Le policier ne semblait d'ailleurs pas douter le moins du monde de l'authenticité du récit que venaient de lui faire les deux amis. Ceux-ci avaient en effet pris le parti de se confier au policier. Tout d'abord, parce qu'ils avaient la certitude de son honnêteté et qu'en outre, ils ne pouvaient continuer à ruser avec lui, leur attitude équivoque risquant de lui paraître à la fin étrange. En plus, ils avaient besoin de la collaboration des services de Sanchez pour la petite enquête qu'ils avaient décidé de mener. À leur retour à Manille, après avoir ramené Jean de Aguinaldo chez elle, ils avaient donc aussitôt pris rendez-vous avec le capitaine pour lui faire le récit de leurs aventures depuis le moment de la disparition des clients de l'hôtel Ylang-Ylang jusqu'à leurs récents démêlés avec le Smog.

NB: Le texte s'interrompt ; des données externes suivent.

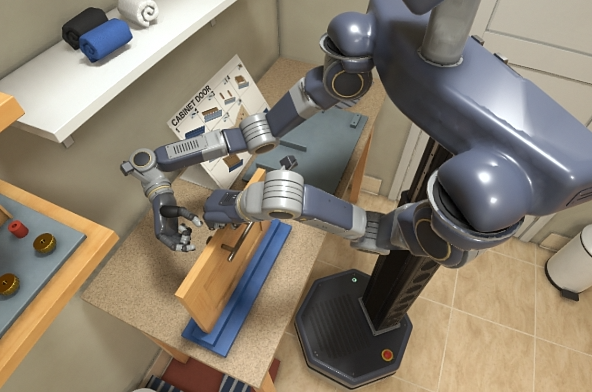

— Ainsi, conclut Sanchez, le cadavre que vous avez découvert à Calle Chino n'était pas celui de l'homme que vous cherchez…
— Non, selon toute évidence, fit Morane, et je ne pense pas que les clients de l'hôtel Ylang-Ylang l'identifieront quand ils seront capables de le faire…

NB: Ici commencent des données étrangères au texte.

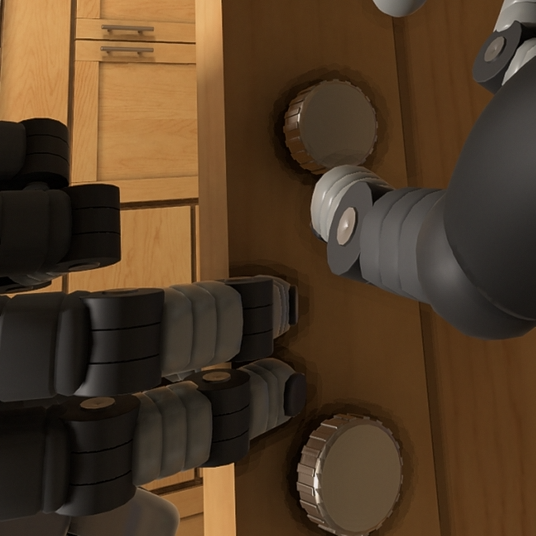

— Suivant les affirmations du médecin qui les traite, fit le policier, plusieurs d'entre eux auront retrouvé toute leur lucidité d'ici quelques heures. Nous pourrons alors les mettre en présence du corps du faux Lewis Charles Nordam…
— Si nous acquérons la preuve qu'il s'agit bien d'une supercherie, comme l'a affirmé Miss Ylang-Ylang, fit Bob, il ne nous restera plus qu'à chercher ou se trouve le vrai M.D.O….
— Et que vient faire dans tout cela, l'homme que nous avons aperçu dans cette maison où nous venons d'être tenus prisonniers durant plusieurs heures ? glissa Ballantine. S'il faut en croire ce que nous a affirmé Ylang-Ylang, il s'agirait là du véritable agent secret disparu…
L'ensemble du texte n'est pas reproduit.